Девушка послушно поставила автограф в четырех местах.
– А почему так много? – спросила она, протягивая ведомость в окошко.
– Стипендия – раз. На оздоровление – два. За безупречную практику – три…
– За практику? Я же ее только начала. Неужели благодарность от руководителя?
Кассирша покачала высокой крашеной прической.
– Какая благодарность! От твоего ни одной докладной не было. За это и надбавка. За безупречность. На других целые прокламации пишут. А четыре – премия. Бери-бери, а то еще выпишу надбавку за скромность!
Когда Мари отошла от кассы, в ее мобильнике звякнул напоминальник. «Тебе не стыдно?» – гласила надпись на экране. Курсантке стало стыдно. Она не могла понять, зачем написала это. Телефон звякнул повторно. На этот раз Мари увидела: «Так и не вспомнила? Ну? Соображай. Ну же! Эх ты… У сестры сегодня день рождения!»

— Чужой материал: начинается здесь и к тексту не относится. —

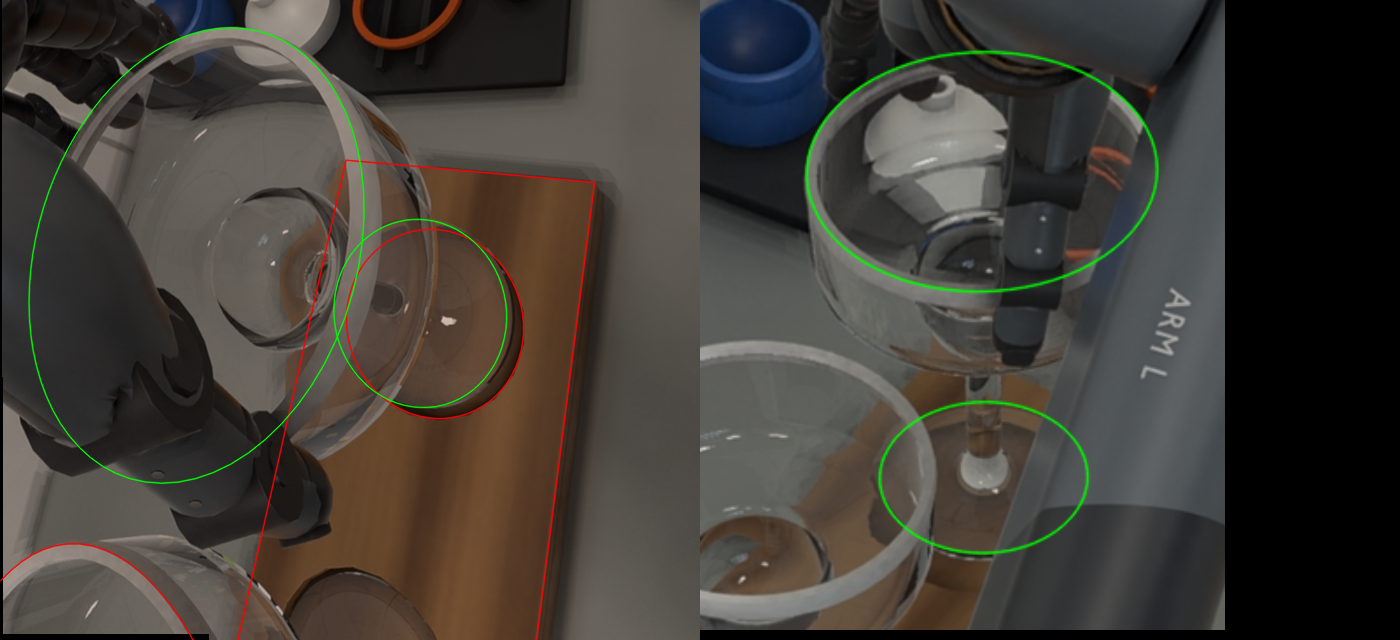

«У Ирэн день рождения! – мысленно охнула курсантка. – А я забыла! Вот балда! Зато сообразила себя предупредить. Умница. Бегом за подарком!»
Естественно, как только нашлось дело, образовалось и начальство. В данном случае его роль выполнял лейтенант О. с повязкой дежурного офицера.
О. поводил фамильным носом и сказал:
– Занялись художественной лепкой? Правильно.
Потом принюхался и спросил:
– А что за лекарства? Болеете?
– Утром в госпиталь ходила, – доложила Мари.
– То-то я смотрю – гипсом пахнет.
– У вас поразительное обоняние, – искренне восхитилась девушка. – Разрешите идти?.
– Нет, – неожиданно сказал лейтенант. – Я должен провести с вами личную беседу.
«Неужели и этот туда же? – ужаснулась Мари. – Если спросит, что я делаю сегодня вечером, буду краснеть, пока сознание не потеряю».
– Как у вас, – спросил О., – в целом? Нормально?
– Так точно.
– Угу. А практика проходит… нормально?
– Так точно.
– Понятно. А с руководителем… все нормально?
– Так точно. Я как раз от него. Он ногу сломал.
– Это нормально, – подумав, заключил лейтенант. – Но он вас чему-нибудь обучает? Дает всякие обучающие задания?
– Так точно. Последнее обучающее задание – отправляться в отгул и ничего не делать.
Лейтенант достал из кармана ручку, понюхал ее, удивился и положил на место.